Time to buy or keep clear?
The country is not facing a balance sheet or budget crisis, but is already in an investment crisis. The economy is also looking at a long period of growth stagnation. But arguably the current value of the ruble and the rating of Russian sovereign debt and the equity market more than fully discounts all of that. In fact, the current valuations not only reflect the current problems, but anticipate a much worse situation to come. Is this a time to buy?
One factor in favour of that argument is that Russia has always been a country to buy when the reasons not to become so overwhelming that to do so would be akin to throwing a dice on a roulette wheel. This was the case in late 1998 and early 1999, and again in January 2009 when the RTS Index fell to 498 before doubling over the following three months. Between July 2008 and June 2009, the ruble fell 60% against the dollar as oil collapsed and the economic indicators were stuck in a downward spiral. The ruble then rallied 20% over the second half of that year as oil started to rally.

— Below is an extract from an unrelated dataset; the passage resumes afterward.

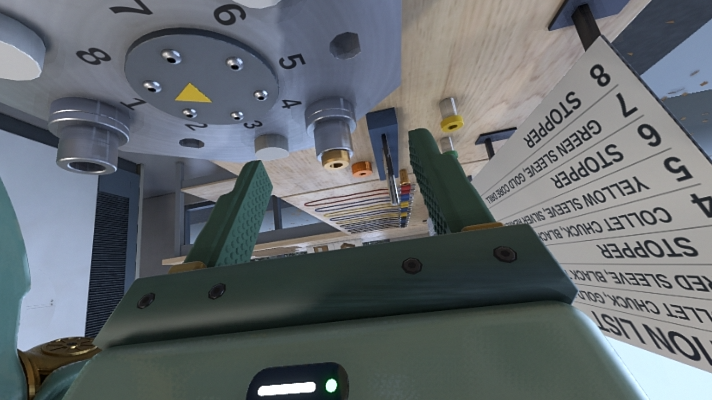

Is it different this time? There are good and bad differences this time. The good difference is that the CBR has stopped burning through reserves, while the weaker ruble has protected the budget, the spending power of sovereign savings and has helped provide a boost to domestic industries as imports become more expensive. It means that there is no default threat this time and the economy can avoid a big growth decline as happened in 2009.

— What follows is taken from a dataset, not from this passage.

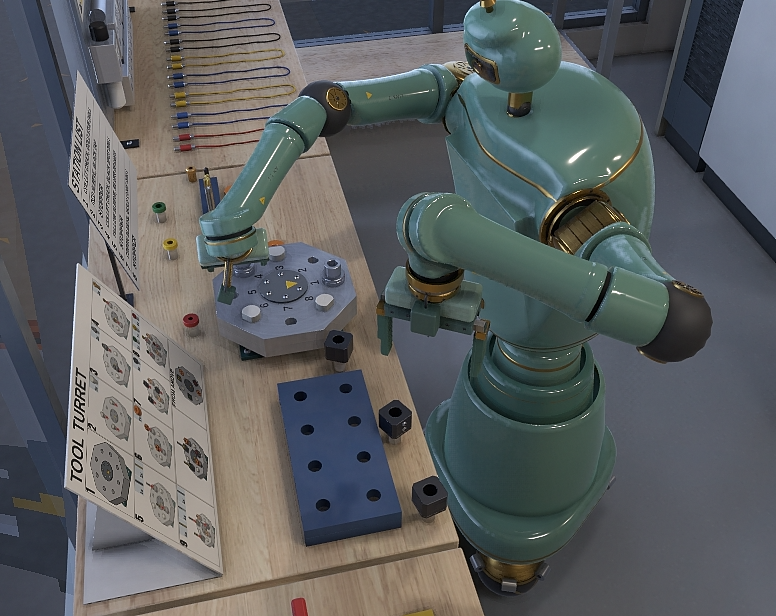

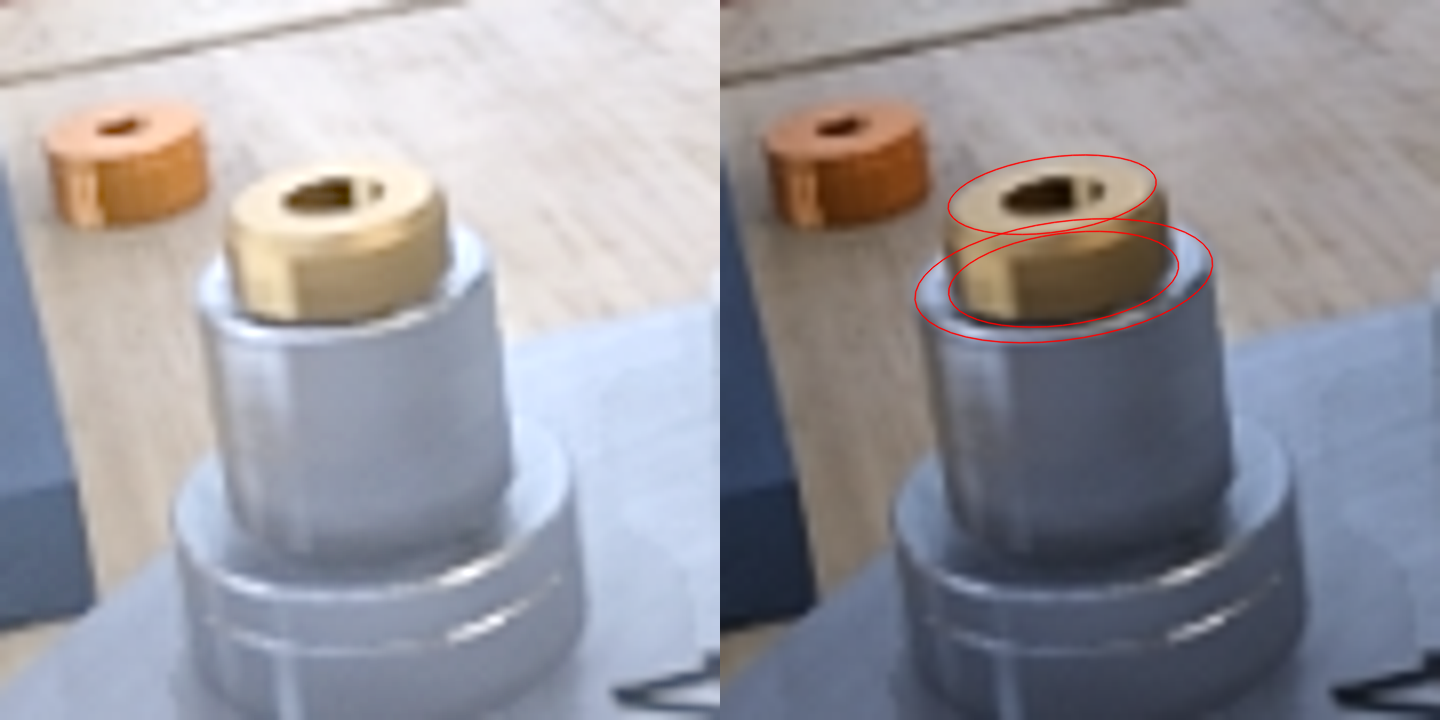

The bad difference is that the oil price decline is only Strike 3 and the other two problems remain serious and unresolved. The political backdrop, in particular, adds a very unpredictable factor to this crisis and that is almost enough in isolation to keep the risk premium high and investors wary of otherwise cheap valuations.
Inevitably, after such a major collapse in the ruble and in the oil price there will be a trading opportunity from the increased volatility. But for the start of a steady rally three events need to occur;
Oil price: The price of Brent needs to find a floor at least, before investors will return to Russia and allow the risk premium to shrink. The good news is that the Opec producers are in just a tough position and pressure will increase within the organisation to agree some supply cuts over the winter months. The major Opec producers, led by Saudi Arabia, were unable to get a broad consensus from the other member states to pro-rata cut production to balance the market. But all Opec countries now have a much higher oil price requirement to balance their respective budgets, so there is a more limited time period that they can live with the current, or lower, oil price. Some states, especially Venezuela, are in a particularly precarious position and may soon be a much more serious economic and social disruption which, in turn, may lead to a decline in oil output.

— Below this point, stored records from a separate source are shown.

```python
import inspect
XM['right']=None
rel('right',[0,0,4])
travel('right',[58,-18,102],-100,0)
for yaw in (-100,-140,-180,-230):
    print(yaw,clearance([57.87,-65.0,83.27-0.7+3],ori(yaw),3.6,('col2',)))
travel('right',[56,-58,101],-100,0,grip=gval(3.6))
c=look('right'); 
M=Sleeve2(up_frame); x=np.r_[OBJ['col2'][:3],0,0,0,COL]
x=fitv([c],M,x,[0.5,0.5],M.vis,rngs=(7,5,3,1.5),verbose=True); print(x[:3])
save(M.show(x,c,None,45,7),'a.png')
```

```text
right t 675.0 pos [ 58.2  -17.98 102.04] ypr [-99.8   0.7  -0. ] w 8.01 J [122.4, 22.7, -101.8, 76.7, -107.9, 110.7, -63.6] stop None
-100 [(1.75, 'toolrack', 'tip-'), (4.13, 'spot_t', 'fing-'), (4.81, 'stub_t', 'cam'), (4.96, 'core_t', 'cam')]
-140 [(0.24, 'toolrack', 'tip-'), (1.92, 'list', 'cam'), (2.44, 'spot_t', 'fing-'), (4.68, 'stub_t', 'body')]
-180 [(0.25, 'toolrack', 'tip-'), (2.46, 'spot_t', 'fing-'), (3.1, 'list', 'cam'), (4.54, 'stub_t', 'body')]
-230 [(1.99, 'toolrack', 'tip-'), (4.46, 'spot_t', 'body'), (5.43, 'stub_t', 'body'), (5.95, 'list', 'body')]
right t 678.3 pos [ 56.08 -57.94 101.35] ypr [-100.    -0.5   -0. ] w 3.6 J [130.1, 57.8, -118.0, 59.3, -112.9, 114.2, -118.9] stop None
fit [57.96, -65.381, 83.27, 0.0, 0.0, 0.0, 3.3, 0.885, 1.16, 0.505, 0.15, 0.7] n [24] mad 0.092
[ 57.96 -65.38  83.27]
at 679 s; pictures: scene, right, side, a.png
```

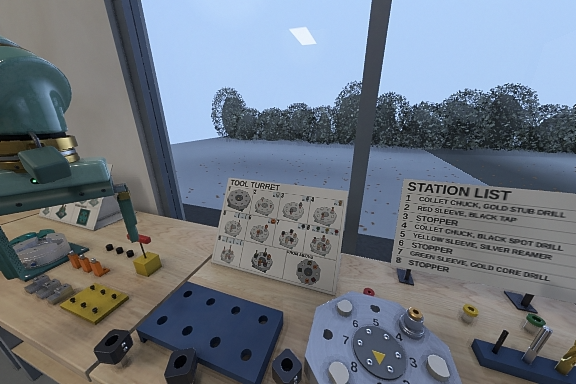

East Ukraine: So long as the newsflow from and concerning the region stays bad, investors will worry both about the continuing impact of sanctions on the economy and liquidity, plus the threat of even tougher sanctions to come. The best news for investors would be an agreement between all parties to return to the Minsk talks. That would be a buy signal for Russia risk
Policy response: The Kremlin is increasingly faced with two choices – either turn to greater isolationism from the West or to more aggressively push reforms in an effort to counteract the negative events of this year, and also to address the reasons for the slowdown evident from early 2013.
President Vladimir Putin is scheduled to make a major policy speech on December 4 and his annual press Q&A is set for December 18. We hope for some clearer guidance on which way he is leaning at either or both of those events. These are the two events to which investors should pay greatest attention in deciding whether to throw the dice or wait.